Pumpkin Parfait by Jo recipe

All Recipes Best Recipe Fruits and Vegetables Vegetables Squash

Ingredients

1 ½ cups graham cracker crumbs
¼ cup brown sugar
¼ cup melted butter
1 (15 ounce) can pure pumpkin
½ cup brown sugar
¼ teaspoon salt
¼ teaspoon ground nutmeg
⅛ teaspoon ground cloves
1 teaspoon ground cinnamon
1 quart vanilla ice cream, softened
1 cup whipped cream
1 tablespoon confectioners' sugar
¼ teaspoon ground cinnamon

Nutrition Info

385.4 calories
carbohydrate: 49.3 g
cholesterol: 64.8 mg
fat: 20.3 g
fiber: 2.7 g
protein: 4.4 g
saturatedFat: 11.9 g
servingSize: -
sodium: 400.2 mg
sugar: 37.1 g
transFat: : -
unsaturatedFat: : -

Directions

  1. Mix the graham cracker crumbs, 1/4 cup of brown sugar, and melted butter in a bowl. Press the crust into a 9x9-inch square baking dish. Place the pumpkin into a large bowl, and mash it up with a spoon. Mix in 1/2 cup of brown sugar, salt, nutmeg, cloves, and 1 teaspoon of cinnamon until smooth. Gently stir in the softened ice cream. Spread the pumpkin mixture over the graham cracker crust. Freeze until firm, 4 to 6 hours, cut into squares.

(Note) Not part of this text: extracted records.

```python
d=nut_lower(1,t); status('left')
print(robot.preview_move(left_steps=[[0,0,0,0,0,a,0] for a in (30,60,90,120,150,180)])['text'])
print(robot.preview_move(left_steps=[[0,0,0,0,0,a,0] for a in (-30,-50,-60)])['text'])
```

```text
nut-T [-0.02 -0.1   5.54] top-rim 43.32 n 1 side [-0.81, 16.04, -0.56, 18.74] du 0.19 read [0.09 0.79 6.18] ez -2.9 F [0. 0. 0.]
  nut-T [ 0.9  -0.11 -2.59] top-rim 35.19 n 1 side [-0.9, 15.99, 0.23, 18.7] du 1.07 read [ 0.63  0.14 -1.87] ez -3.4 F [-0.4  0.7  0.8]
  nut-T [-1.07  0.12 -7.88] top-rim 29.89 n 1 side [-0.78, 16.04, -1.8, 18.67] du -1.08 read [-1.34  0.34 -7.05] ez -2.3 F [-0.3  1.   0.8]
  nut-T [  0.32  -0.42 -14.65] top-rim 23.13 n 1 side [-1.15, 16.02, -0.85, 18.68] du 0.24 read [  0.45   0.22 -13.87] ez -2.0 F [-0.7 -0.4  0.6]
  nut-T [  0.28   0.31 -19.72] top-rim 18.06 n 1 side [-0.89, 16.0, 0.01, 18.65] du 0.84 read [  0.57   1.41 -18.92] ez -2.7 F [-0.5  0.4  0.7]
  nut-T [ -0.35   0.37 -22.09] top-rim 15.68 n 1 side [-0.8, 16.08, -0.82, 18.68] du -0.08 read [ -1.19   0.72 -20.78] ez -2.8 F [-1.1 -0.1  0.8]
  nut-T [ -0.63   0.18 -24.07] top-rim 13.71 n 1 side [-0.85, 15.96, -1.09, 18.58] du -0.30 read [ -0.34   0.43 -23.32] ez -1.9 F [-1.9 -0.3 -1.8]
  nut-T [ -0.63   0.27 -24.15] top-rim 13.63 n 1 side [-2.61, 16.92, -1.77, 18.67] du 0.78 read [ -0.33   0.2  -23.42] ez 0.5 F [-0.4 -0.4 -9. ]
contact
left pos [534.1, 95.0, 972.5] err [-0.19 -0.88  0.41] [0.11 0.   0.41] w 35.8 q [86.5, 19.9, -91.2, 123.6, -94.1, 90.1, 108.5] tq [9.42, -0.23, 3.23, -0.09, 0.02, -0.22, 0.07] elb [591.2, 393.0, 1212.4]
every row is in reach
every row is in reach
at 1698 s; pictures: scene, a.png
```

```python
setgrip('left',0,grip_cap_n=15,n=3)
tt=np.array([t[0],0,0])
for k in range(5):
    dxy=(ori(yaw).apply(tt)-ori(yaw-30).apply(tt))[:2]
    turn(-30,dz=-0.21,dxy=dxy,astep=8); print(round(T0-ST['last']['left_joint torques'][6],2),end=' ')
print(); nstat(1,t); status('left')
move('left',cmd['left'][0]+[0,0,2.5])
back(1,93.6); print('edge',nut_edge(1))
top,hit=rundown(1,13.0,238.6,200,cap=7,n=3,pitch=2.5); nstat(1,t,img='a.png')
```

  2. Lightly mix the whipped cream with confectioners' sugar and a 1/4 teaspoon of cinnamon in a bowl, serve each square with a dollop of the sweetened whipped cream.

Recipe Yield

8 servings

Recipe Note

Because I am not too fond of pumpkin pies, I use this instead for holidays.